More than a Songwriter: What Jay Z Means To Hip-Hop Today

Ight so check it out. I had this real corny plan to cease the DG hiatus. Tomorrow, trap easter (Good Friday, while tempting, is not a complete analogy), Easy Breezy Beautiful Thugger Girls drops, and I was going to kick off the summer by beginning a series of posts in honor of the return hip-hop’s slick mvp. However, symbolic gestures like that must be abandoned in the presence of meaningful movement in the culture.

Jay Z, fresh off the birth of his twins and induction into the songwriter’s hall of fame, unleashed a very rare series of tweets. That sentence could’ve functioned as a legitimate, chuckle inducing onion article seriously like 4 hours ago. Anyway, Jay Z ungloved the twitta fingas to let fly with a procession of Faulkner-esque stream of consciousness tweets, thanking every artist to ever inspire him. At times the acknowledgments read like prose poetry organized in 140 character blocks.

The first one covered the predictable bases; it bigged up legends and pioneers, his peers and rap pilgrims alike. Three Stacks and Nas to Kendrick and Chance, it was a recognition of multigenerational innovators and icons.

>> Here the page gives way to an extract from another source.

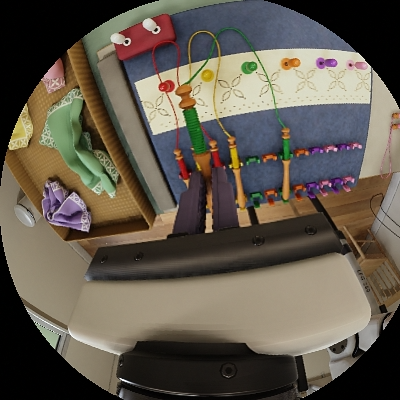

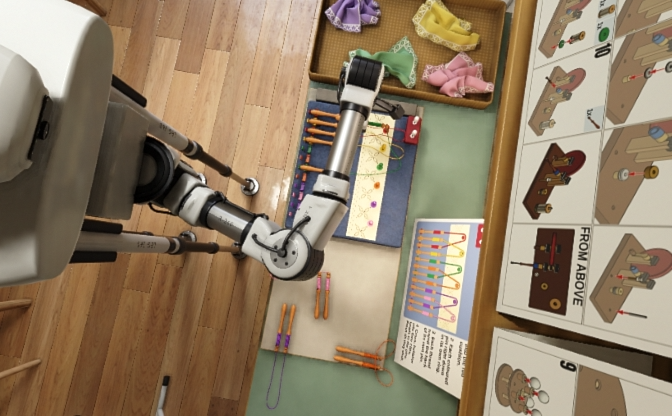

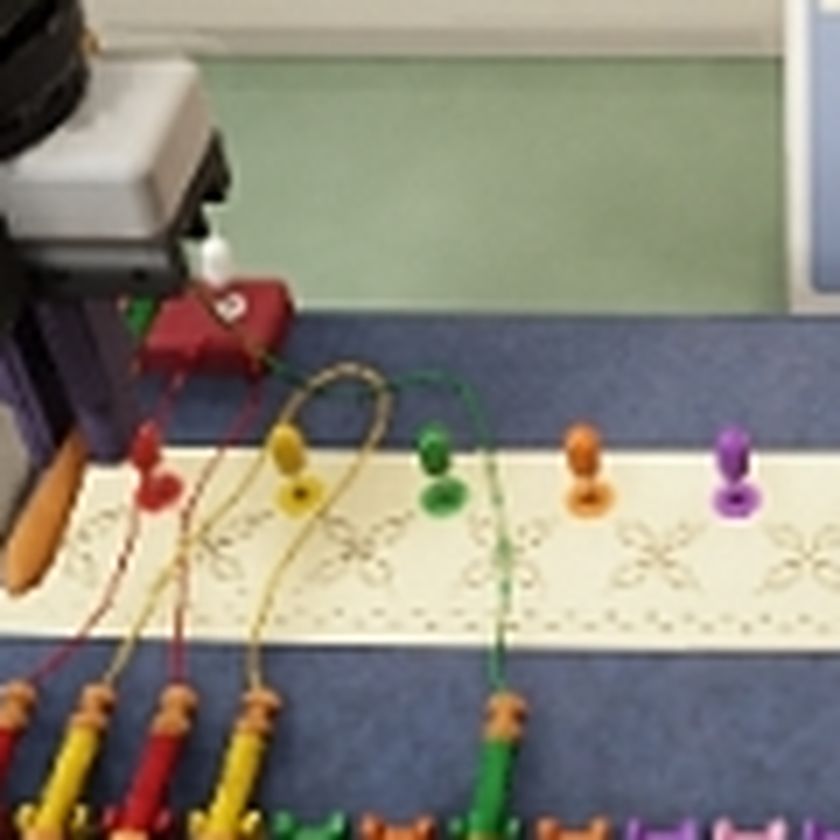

The second one continued the theme, it shouted out some more OG’s but primarily focused on women and titans of the 21st century —Ms. Lauryn Hill, Nicki and Queen Latifa, ‘Ye, Drake and Meek (lol, let the legend rock).

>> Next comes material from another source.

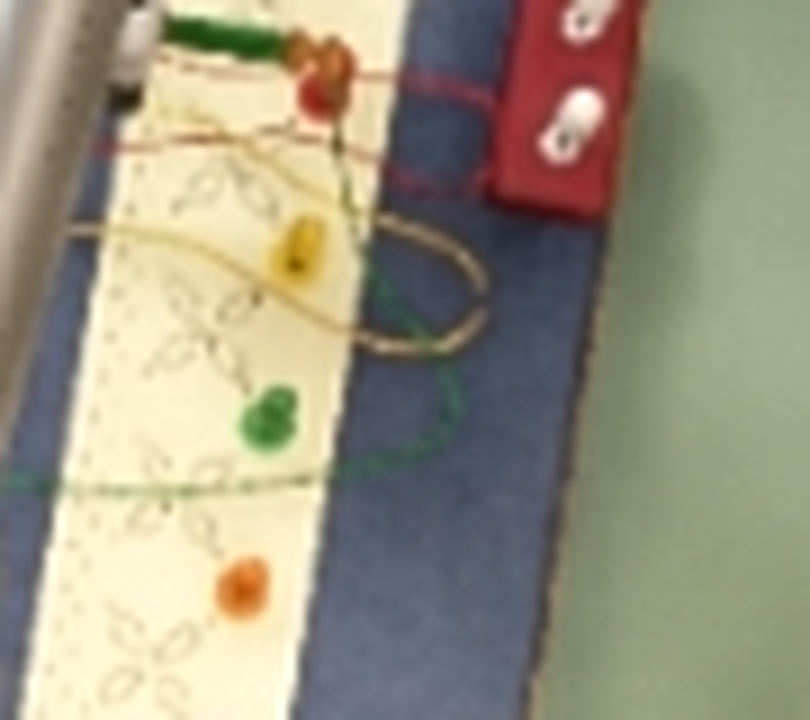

The third one marked the shift from highlight to historic. He raised his glass to Quavo, Future and Travis Scott, young generals in rap’s contemporary civil war.

Is there anything particularly courageous or impactful of acknowledging those three artists? Fuck no. You and I and every other open minded enthusiast appreciate modern greatness when we see it. But for Jay Z, a towering figure in traditional rap mythology, to publicly reach across rap’s generational isle is a catalyzing instance in rap’s arrival to the forefront of global pop culture. To unify an art movement is to legitimize it. This is one step closer to rap’s maturation and both society’s and its own status.

Hip-Hop is youth culture. Forever it has been an expression of adolescent and young adult emotion that was long neglected by the exclusive ivory walls of our restrictive high art canon. The voice of young black and brown people across the world, hip-hop is the outlet for the unheard, and an assault on the unwilling.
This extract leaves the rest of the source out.